Крестовый поход на Россию (Исаев, Барышников) - страница 7

В 1940 году Муссолини, не предупредив фюрера, начал «свою собственную войну» против Греции. Теперь Гитлер расплачивался той же монетой. Это объяснение соответствует общему духу отношений между главами фашистских государств. Кроме того, фюрер не считал Италию достаточно сильным союзником в войне против Советского Союза. Несомненно и другое – скрытность (по словам итальянцев, «вероломство») гитлеровцев была вызвана также сомнением в способности окружения Муссолини сохранить тайну.

Гитлер имел широкую сеть осведомителей во всех слоях римского общества. Он прекрасно знал об антинемецких настроениях министра иностранных дел Италии. Не менее хорошо была известна несдержанность зятя Муссолини на язык. Все это заставляло немцев особенно опасаться Чиано. Гитлер специально советовал дуче не сообщать ничего о своих планах в итальянское посольство в Москве, маскируя свое недоверие к итальянскому министру иностранных дел фразой: «Возможно, наши секретные сообщения дешифруются».
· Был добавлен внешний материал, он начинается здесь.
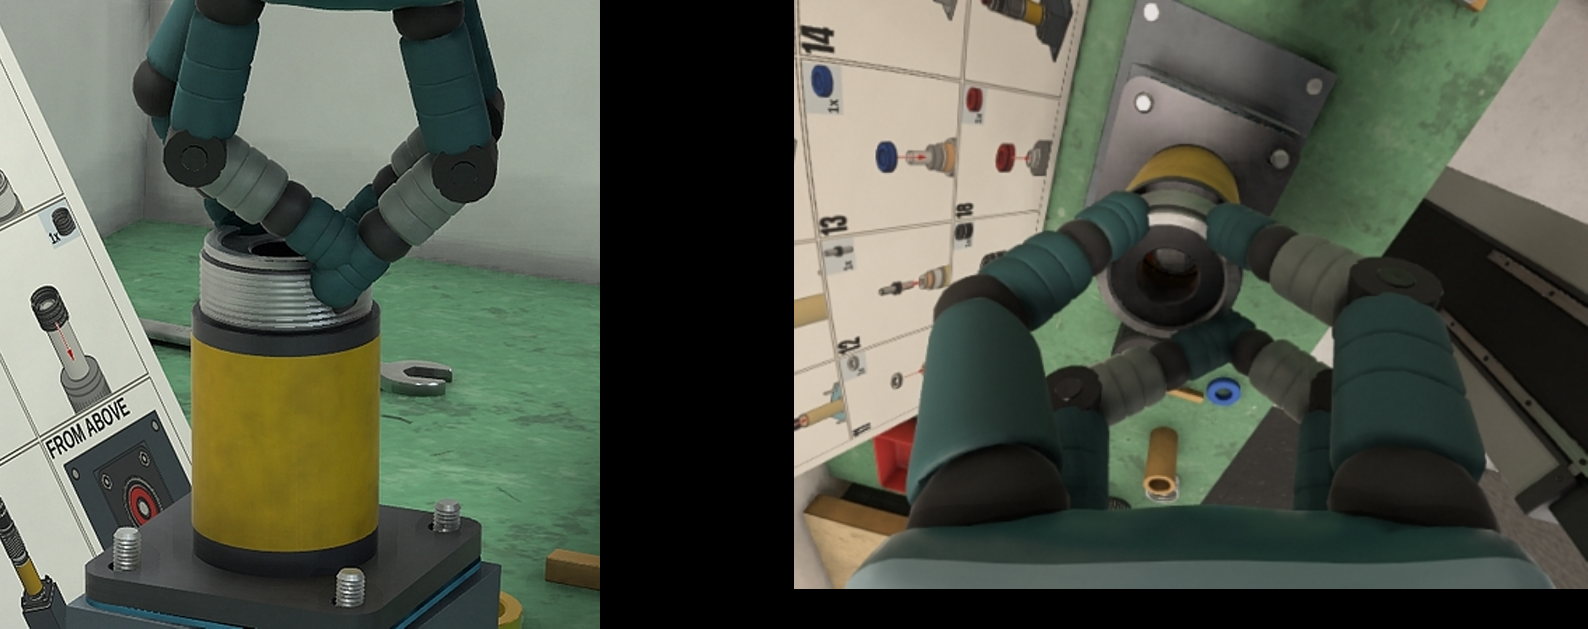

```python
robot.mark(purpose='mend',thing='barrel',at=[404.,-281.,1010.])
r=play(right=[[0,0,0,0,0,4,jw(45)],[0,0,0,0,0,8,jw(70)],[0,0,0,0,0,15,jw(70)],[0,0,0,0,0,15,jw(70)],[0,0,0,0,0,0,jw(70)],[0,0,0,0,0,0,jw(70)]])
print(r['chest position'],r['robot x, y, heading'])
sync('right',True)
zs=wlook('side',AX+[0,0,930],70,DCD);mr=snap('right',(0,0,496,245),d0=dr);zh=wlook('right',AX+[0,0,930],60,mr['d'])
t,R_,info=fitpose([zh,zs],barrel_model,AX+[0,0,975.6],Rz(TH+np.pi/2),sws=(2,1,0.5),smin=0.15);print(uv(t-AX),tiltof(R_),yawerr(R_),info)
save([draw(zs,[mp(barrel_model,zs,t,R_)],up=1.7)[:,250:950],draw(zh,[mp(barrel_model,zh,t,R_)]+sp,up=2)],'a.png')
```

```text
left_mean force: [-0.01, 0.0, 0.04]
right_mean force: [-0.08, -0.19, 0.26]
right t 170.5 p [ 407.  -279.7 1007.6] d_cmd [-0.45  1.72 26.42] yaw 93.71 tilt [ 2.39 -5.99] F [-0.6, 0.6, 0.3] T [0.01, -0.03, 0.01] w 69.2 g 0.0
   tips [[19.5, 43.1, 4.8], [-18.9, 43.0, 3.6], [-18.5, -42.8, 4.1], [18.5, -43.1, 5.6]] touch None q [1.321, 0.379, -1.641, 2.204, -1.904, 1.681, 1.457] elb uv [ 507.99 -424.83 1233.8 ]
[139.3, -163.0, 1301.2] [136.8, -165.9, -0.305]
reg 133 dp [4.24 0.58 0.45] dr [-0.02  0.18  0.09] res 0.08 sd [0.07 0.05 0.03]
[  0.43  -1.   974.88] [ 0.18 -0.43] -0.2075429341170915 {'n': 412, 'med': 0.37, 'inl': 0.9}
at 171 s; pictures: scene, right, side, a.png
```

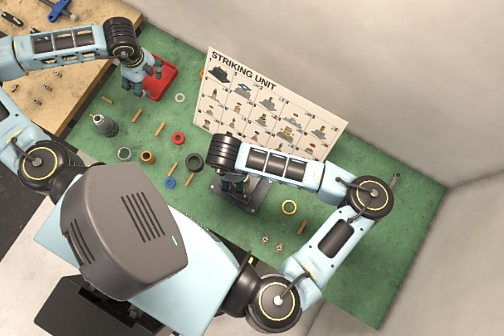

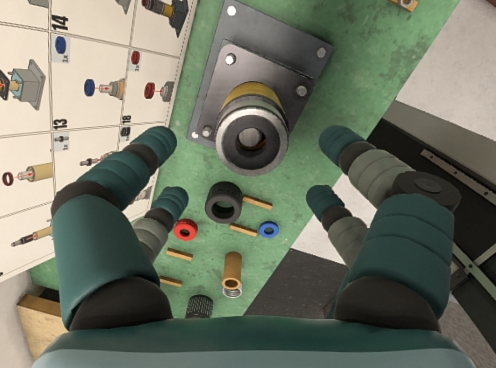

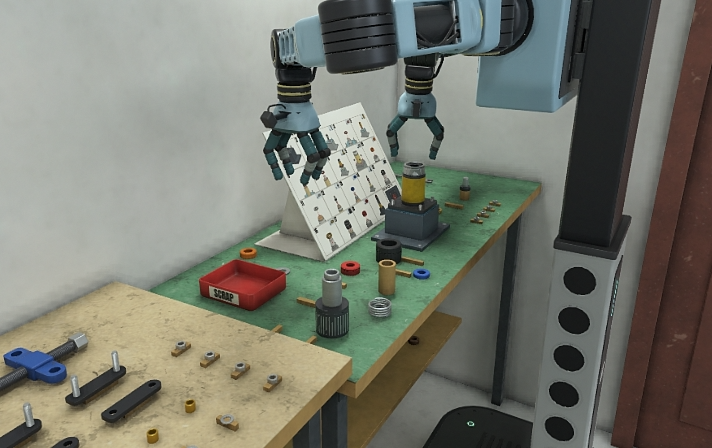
Тем временем сообщения о грядущих событиях становились все более настойчивыми. 15 июня в Рим со специальным докладом прибыл военный атташе в Берлине генерал Маррас. На приеме у Муссолини он заявил, что, по его сведениям, нападение Германии на Россию – дело ближайших недель. Он даже назвал главные стратегические направления – Ленинград, Москва, Одесса. Это, правда, не было большим откровением, так как достаточно было бегло взглянуть на географическую карту. Однако в устах Марраса это сообщение приобретало силу достоверности.

21 июня в Риме не было сомнений насчет того, что нападение на Советский Союз следует ожидать со дня на день. В этот день Муссолини позвонил Каваллеро и предупредил, что движение на Восток вот-вот начнется. «Говорят, уже готов специальный поезд для фюрера», – сообщил дуче в подтверждение своих сведений. В этот день Каваллеро отметил в своем дневнике: «Ускоряю подготовку экспедиционного корпуса».

Вечером того же дня Чиано сделал запись, которая свидетельствует о том, что привычка критически подходить к действиям Гитлера позволяла ему более реалистично, чем многим другим представителям фашистской верхушки, оценивать положение: «Многочисленные признаки говорят о том, что начало операций против русских теперь близко, – писал он. – Идея войны с Россией сама по себе полезна, ибо дата краха большевизма будет одной из выдающихся дат в истории цивилизации. Но мне не нравится это как симптом. Поскольку не хватает ясной и убедительной мотивировки, обычное объяснение сводится к тому, что речь идет о попытке найти выход из ситуации, которая развивается не так, как это предполагали… Каков будет ход войны? Немцы думают, что в течение восьми недель все закончится, и это возможно, так как военные расчеты Берлина всегда были более точными, чем политические. Но если этого не случится? Если Красная Армия окажет сопротивление более стойкое, чем армии буржуазных государств? Какова будет реакция в широких пролетарских массах всего мира?»